Gamma/Aria. Mermaids.


Gamma heard her laughter before he first saw her. It was bright and effusive and it bubbled over the green grass of the hills with the breeze. A siren's call, and it bound every thread of his existence around her.

Aria moved with the grace and purpose of rushing rivers, turquoise and whitewater-magnificent, with the economy of movement of a true Mafia boss. Smooth gestures with her fingers, a chin turned just so, a quick appearance of a frown line; small movements, like silver scales briefly flashing in the hazylight, all with their own liquid meanings and messages.

Aria often wore pearls in occassions which required her to exchange the floppy white hats for more elegant, classic attires: translucent swathes of silk, dark evening gowns with wide slashes for easy running, strappy heels. The pearls winked at people from her throat and her ears, lustrous against her dark hair, and gave Aria an air of calm and mystery, like a tide pool in the evening.
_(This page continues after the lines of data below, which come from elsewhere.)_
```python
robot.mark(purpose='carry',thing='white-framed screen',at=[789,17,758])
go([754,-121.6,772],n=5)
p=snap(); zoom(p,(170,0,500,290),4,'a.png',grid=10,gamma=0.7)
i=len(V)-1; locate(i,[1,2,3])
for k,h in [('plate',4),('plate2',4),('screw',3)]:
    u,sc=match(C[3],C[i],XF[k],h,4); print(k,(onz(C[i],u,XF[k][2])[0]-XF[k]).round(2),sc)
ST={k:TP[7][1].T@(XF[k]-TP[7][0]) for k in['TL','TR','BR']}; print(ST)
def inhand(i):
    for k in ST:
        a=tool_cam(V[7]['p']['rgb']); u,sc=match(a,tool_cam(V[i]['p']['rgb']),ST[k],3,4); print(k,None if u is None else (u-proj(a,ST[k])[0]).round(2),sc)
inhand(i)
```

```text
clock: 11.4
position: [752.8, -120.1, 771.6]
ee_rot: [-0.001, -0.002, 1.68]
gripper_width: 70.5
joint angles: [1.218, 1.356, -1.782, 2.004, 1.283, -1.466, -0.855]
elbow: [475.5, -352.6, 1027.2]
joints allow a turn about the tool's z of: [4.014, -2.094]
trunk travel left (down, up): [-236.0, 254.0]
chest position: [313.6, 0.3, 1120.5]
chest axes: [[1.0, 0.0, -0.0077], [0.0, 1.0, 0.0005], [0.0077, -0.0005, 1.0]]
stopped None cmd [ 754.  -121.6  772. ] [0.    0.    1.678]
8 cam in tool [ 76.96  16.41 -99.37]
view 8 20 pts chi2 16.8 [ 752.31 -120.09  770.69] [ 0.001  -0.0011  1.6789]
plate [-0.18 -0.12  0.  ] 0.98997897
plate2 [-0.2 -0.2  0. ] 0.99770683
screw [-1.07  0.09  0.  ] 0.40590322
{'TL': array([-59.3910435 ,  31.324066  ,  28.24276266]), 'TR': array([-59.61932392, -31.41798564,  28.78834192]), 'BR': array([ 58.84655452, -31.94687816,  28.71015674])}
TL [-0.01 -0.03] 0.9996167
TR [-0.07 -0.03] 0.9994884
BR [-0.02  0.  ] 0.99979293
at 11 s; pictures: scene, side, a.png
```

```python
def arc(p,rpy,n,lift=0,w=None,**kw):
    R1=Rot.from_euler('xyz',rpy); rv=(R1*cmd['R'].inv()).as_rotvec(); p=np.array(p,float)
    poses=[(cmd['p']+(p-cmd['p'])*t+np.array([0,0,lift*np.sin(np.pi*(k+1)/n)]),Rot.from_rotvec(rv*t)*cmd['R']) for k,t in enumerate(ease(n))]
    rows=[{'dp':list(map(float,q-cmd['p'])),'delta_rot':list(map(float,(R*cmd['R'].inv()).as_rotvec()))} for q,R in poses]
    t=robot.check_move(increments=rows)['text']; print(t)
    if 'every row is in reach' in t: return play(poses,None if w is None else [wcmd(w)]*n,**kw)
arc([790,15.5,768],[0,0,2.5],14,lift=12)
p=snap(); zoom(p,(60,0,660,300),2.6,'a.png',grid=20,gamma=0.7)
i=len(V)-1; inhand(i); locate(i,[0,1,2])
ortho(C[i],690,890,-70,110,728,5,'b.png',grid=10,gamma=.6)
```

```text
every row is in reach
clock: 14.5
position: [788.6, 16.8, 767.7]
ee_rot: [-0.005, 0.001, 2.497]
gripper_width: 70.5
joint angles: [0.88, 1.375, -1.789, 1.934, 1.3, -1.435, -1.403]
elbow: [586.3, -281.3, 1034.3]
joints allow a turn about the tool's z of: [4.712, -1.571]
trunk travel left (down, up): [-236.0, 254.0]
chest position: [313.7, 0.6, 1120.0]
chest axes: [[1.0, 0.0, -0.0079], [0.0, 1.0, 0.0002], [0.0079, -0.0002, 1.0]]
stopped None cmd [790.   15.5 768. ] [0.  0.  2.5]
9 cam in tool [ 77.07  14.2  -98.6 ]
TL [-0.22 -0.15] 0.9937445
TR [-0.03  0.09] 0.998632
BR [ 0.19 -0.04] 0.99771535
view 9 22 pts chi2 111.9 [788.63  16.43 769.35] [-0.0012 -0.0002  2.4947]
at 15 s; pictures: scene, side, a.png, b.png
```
Gamma only called Aria a mermaid only once, because he really imagined she was that, a woman of myth and beauty and indescribable danger. He regretted it as he knelt by her sickbed, a sidearm digging into his ribs and a ring that burned on his finger, gazing into Aria's eyes bluer than Italy's sky, bluer than the deep sea. Mermaid, he had called her, in a teasing mood a long time ago, forgetting that mermaids were ethereal, creatures of mist and sea fog and the mystical ocean, not long for the earth, and eventually fade to sea foam in the hands of men.

(His heart is a wasteland and the sky overhead and in her eyes turns gray and thin as the sea leeches her away.)